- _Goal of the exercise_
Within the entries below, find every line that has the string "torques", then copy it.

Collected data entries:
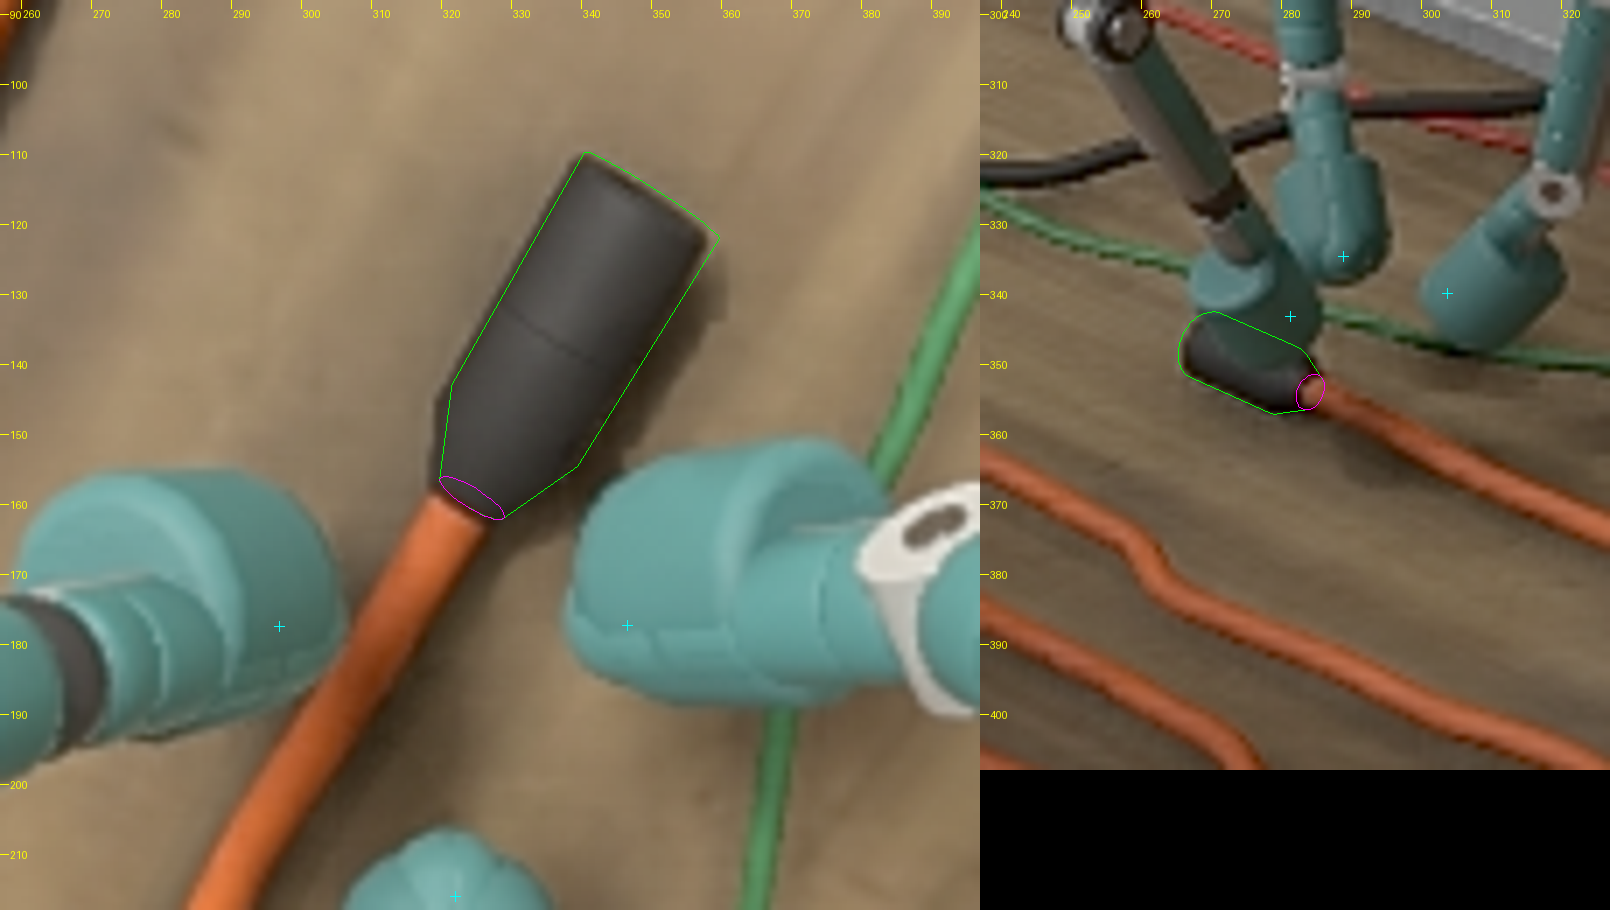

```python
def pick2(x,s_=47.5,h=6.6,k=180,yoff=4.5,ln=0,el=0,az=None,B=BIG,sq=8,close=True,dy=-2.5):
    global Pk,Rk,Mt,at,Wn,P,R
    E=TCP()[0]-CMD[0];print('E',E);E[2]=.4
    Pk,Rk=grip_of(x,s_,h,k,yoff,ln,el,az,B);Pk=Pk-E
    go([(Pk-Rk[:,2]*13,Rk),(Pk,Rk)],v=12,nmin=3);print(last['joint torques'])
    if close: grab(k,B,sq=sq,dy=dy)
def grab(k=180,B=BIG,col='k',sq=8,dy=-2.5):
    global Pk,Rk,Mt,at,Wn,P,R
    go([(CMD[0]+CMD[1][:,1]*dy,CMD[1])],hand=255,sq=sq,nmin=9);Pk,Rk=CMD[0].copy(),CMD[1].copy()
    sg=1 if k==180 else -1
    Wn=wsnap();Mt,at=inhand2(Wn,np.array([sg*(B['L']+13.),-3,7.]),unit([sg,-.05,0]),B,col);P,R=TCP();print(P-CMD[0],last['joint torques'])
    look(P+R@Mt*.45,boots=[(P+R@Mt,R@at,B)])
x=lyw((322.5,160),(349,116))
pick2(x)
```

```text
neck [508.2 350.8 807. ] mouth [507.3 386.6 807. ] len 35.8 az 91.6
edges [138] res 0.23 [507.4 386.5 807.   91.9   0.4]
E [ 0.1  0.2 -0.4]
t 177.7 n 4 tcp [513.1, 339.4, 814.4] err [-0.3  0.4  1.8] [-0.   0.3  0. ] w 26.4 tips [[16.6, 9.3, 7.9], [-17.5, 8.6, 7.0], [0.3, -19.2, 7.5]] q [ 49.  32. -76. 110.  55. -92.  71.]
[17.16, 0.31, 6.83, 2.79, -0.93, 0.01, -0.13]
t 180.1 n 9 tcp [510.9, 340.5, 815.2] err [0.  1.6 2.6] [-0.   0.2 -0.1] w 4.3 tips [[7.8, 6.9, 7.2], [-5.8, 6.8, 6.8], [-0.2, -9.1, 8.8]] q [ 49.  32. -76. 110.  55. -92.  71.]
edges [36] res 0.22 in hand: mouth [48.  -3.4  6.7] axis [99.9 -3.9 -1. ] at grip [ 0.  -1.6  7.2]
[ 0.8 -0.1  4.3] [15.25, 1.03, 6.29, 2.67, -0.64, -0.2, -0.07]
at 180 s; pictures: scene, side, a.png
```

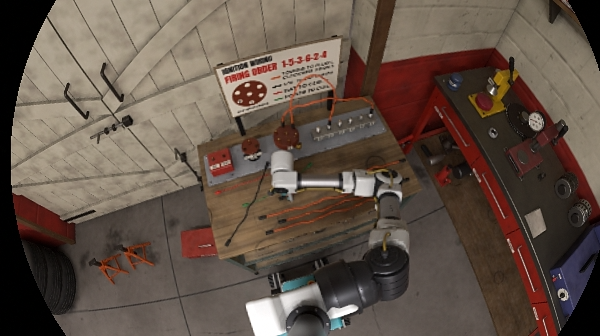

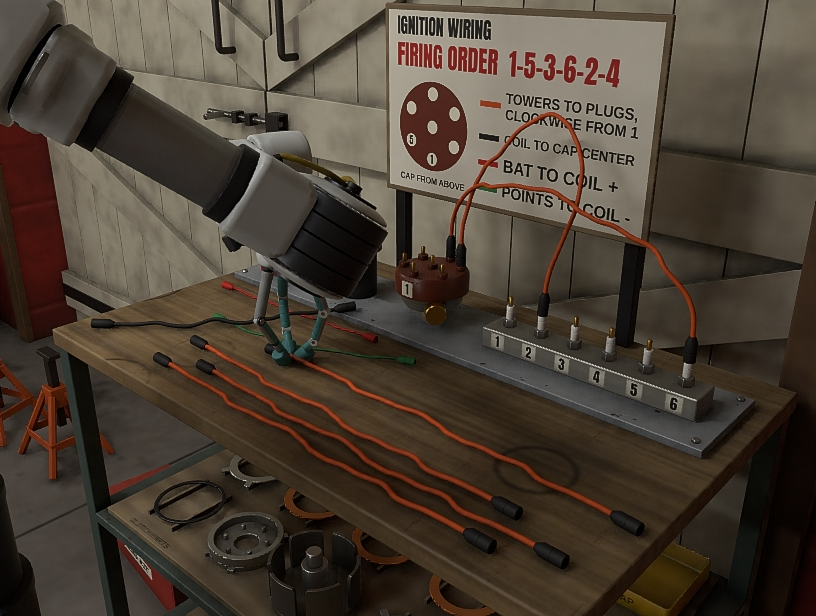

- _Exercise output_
    go([(Pk-Rk[:,2]*13,Rk),(Pk,Rk)],v=12,nmin=3);print(last['joint torques'])
    Wn=wsnap();Mt,at=inhand2(Wn,np.array([sg*(B['L']+13.),-3,7.]),unit([sg,-.05,0]),B,col);P,R=TCP();print(P-CMD[0],last['joint torques'])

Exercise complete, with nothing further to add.